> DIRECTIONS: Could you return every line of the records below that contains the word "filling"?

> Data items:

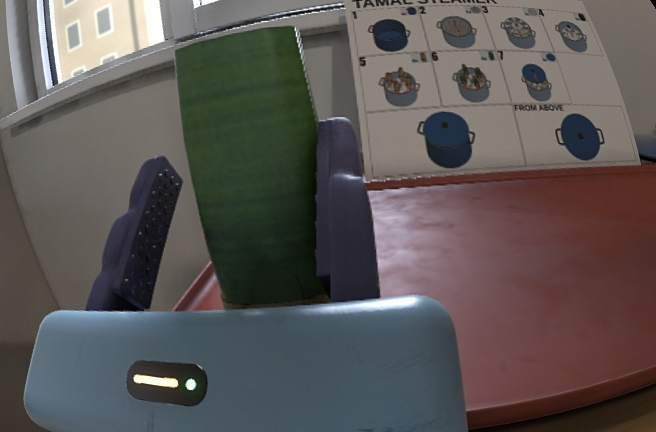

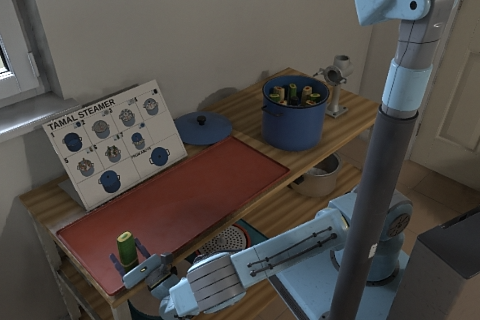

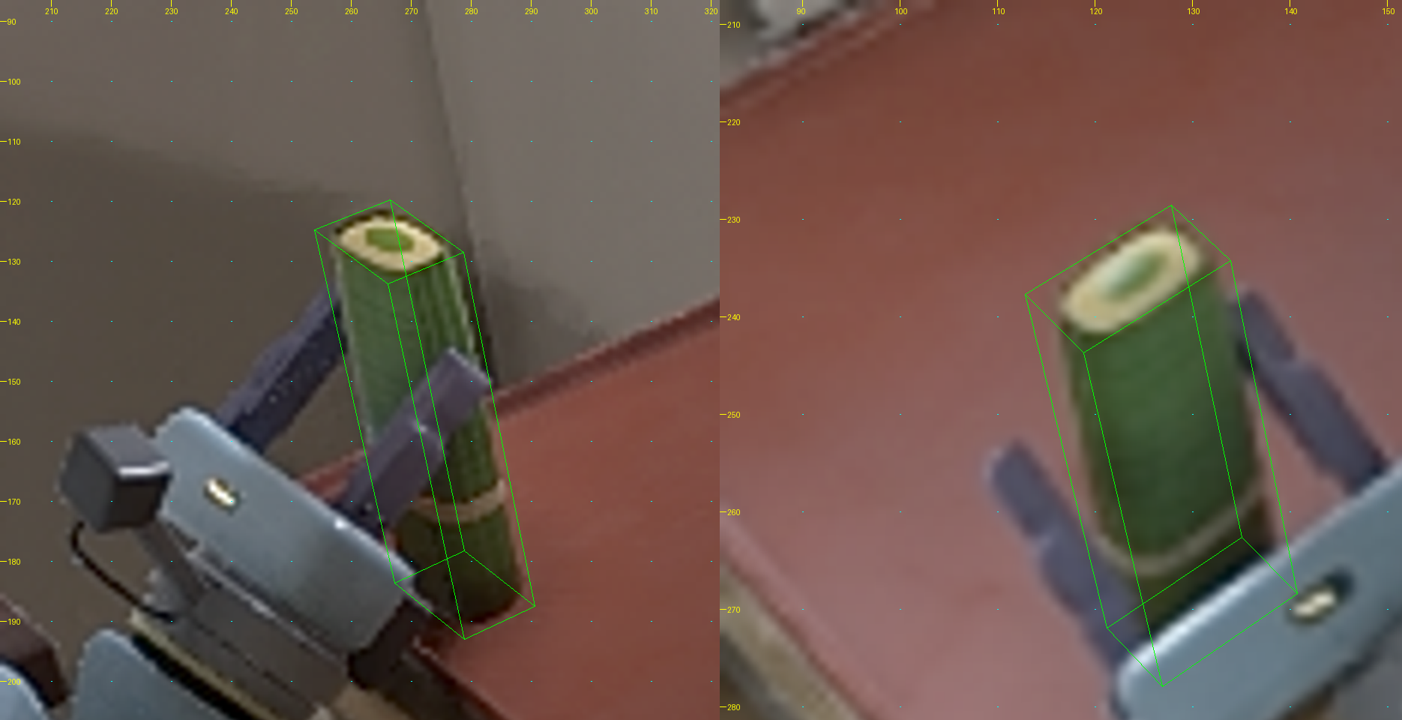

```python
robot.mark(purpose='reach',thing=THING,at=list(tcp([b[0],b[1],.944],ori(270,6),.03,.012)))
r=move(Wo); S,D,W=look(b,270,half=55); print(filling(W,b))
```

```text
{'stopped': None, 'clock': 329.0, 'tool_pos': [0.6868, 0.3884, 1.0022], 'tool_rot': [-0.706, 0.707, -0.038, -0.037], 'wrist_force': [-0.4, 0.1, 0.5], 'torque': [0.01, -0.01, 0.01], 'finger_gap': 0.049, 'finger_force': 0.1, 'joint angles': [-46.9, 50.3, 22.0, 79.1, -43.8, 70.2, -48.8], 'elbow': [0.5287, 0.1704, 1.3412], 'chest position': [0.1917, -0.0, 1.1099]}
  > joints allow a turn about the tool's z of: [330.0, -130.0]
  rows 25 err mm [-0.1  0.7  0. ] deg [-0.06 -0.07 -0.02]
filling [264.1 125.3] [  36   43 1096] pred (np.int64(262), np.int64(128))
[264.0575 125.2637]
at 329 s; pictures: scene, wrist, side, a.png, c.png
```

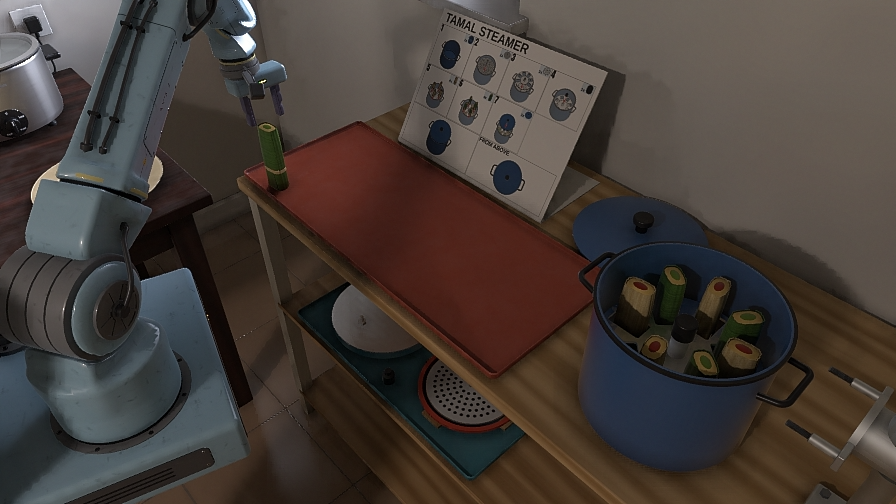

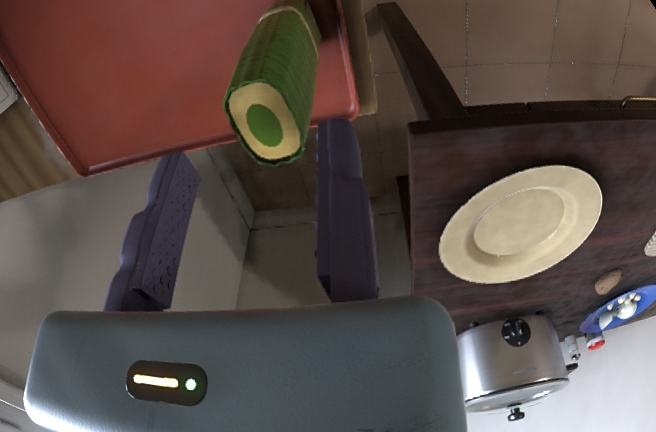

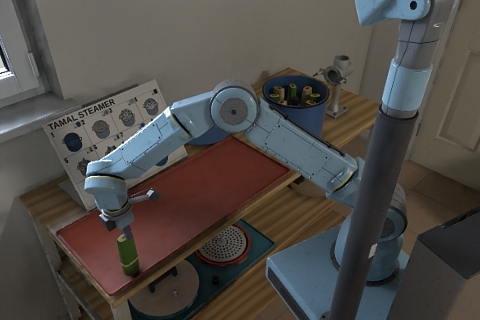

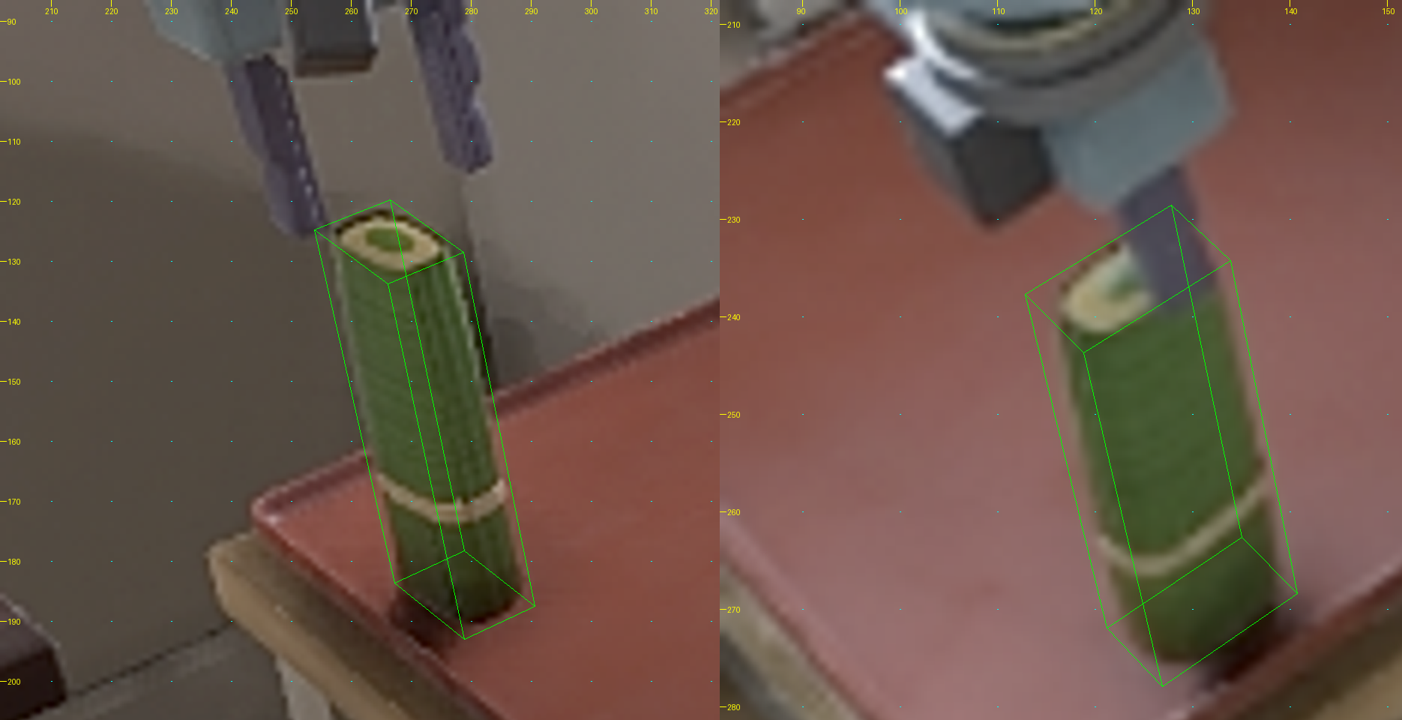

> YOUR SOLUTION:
r=move(Wo); S,D,W=look(b,270,half=55); print(filling(W,b))
filling [264.1 125.3] [  36   43 1096] pred (np.int64(262), np.int64(128))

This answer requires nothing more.